Исходя из прецедента, с которым США согласились в 1950 году и согласно которому не требовалось решение Совета Безопасности, проект резолюции, предложенный Замбией и призывающий Генеральную Ассамблею санкционировать применение военной силы в Родезии был одобрен большинством голосов. Португалия и ЮАР голосовали против этой резолюции, а США и Западная Германия воздержались.

Это был триумф Сондерса как дипломата. Однако ему больше не довелось выступать в качестве представителя Англии. После суда, когда он был условно приговорен к пяти годам тюремного заключения «за пособничество», он заболел и перестал заниматься политикой. Он, конечно, писал мемуары, но они не увидели свет. Сондерс умер, не раскаявшись в том, что сделал во время событий тех дней.

Риггу и компании пришлось расталкивать членов клуба, горячо обсуждавших последние сообщения из ООН, поступавшие по телетайпу.
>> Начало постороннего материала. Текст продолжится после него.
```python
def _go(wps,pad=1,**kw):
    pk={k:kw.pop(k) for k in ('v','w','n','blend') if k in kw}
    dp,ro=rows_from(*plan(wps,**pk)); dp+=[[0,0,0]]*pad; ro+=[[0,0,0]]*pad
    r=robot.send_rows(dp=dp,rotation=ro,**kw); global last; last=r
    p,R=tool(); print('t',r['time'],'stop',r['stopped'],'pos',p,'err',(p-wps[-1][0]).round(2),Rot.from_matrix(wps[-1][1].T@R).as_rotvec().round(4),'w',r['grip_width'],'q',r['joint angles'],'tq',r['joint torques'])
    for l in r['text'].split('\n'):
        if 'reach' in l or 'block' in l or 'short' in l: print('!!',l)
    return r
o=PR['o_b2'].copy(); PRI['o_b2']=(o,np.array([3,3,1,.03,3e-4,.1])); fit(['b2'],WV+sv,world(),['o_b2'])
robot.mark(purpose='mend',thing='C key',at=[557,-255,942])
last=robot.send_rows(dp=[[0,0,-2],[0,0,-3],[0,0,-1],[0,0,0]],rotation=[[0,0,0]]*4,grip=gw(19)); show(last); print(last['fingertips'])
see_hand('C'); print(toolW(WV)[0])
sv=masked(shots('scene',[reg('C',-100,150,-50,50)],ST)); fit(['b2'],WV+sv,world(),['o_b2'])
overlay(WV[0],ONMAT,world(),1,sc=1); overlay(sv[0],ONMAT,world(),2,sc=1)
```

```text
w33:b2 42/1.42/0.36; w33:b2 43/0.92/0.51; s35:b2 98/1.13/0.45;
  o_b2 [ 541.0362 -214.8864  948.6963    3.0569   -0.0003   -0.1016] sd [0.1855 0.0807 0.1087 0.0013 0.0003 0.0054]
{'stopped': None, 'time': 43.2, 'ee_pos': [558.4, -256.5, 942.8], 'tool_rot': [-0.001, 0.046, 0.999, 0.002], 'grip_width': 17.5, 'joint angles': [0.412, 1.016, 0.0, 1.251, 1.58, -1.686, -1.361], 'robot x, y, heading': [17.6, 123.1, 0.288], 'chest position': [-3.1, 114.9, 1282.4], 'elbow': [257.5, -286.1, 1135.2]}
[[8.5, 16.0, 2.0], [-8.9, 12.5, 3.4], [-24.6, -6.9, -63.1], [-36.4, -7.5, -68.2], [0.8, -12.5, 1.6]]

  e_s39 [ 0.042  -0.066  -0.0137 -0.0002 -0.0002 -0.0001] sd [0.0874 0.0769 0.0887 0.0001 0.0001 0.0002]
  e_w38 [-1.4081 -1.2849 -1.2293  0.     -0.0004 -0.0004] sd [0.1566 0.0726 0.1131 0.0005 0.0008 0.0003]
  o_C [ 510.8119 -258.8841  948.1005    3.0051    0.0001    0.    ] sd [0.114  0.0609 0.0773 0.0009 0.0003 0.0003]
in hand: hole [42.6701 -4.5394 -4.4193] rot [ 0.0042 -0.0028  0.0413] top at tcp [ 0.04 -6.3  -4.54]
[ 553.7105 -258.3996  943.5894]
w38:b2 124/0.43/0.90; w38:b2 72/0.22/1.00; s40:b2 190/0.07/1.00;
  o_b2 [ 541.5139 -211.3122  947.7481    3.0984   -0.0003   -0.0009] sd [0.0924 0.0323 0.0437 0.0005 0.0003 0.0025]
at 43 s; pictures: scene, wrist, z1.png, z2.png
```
Служитель уже перестал отрывать бегущую ленту и наклеивать ее на листы, которые он обычно вывешивал на доске около своей комнаты.

Наверху, вдали от шума, собралась пятерка. Даже Лэнгли прибыл вовремя, последним, но точно в назначенное время. Он задержал свой взгляд на сидевших молча компаньонах и только потом занял свое обычное место.

Первым, в нарушение всех традиций, заговорил Комптон-Дуглас:

— Наши действия запоздали. Они завтра или послезавтра отправляются. Пять тысяч наших лучших парней! Это национальный позор.

Минтер говорил спокойно, может быть, потому, что охватившая его злоба как-то смягчила голос.

— Нужно было действовать раньше, — сказал он.

— Моррисон мертв, — напомнил ему Лэнгли. Ригг взорвался:

— Моррисон! Какое это имеет значение! Он пустое место. Нам нужно уничтожить всю компанию и Вайатта в первую очередь.

— Чего только не говорилось в ООН от нашего имени! — воскликнул лорд Уинлос.

— Чертовы негрофилы! — прорычал Ригг.

— Мы не поможем делу, если будем злиться, — спокойным голосом произнес Лэнгли. — Все идет прекрасно, отлично.

Все с удивлением посмотрели на Лэнгли.

— Отлично? — Это было все, что мог сказать Ригг.

— Он сделал шаг, который был нам нужен. Я лично не думал, что он совершит такую глупость. Совершив губительную политическую ошибку, Вайатт обрек себя. А ведь он мог бы не делать этого.

— Мы не можем простить ему этого! — угрожающе крикнул Ригг.

— Конечно нет. — Лэнгли был удивительно спокоен и рассудителен. — Но плоду нужно дать созреть.

— А потом? — нетерпеливо спросил Минтер.

— А потом… мы сделаем то, что нужно. Не надо только торопиться. Устроим небольшое совещание — Микер, Ригли и мы все.

Лэнгли посвятил «Кабал» в свои планы относительно вопросов, которые надлежало обсудить. Десять минут спустя они пришли к полному согласию.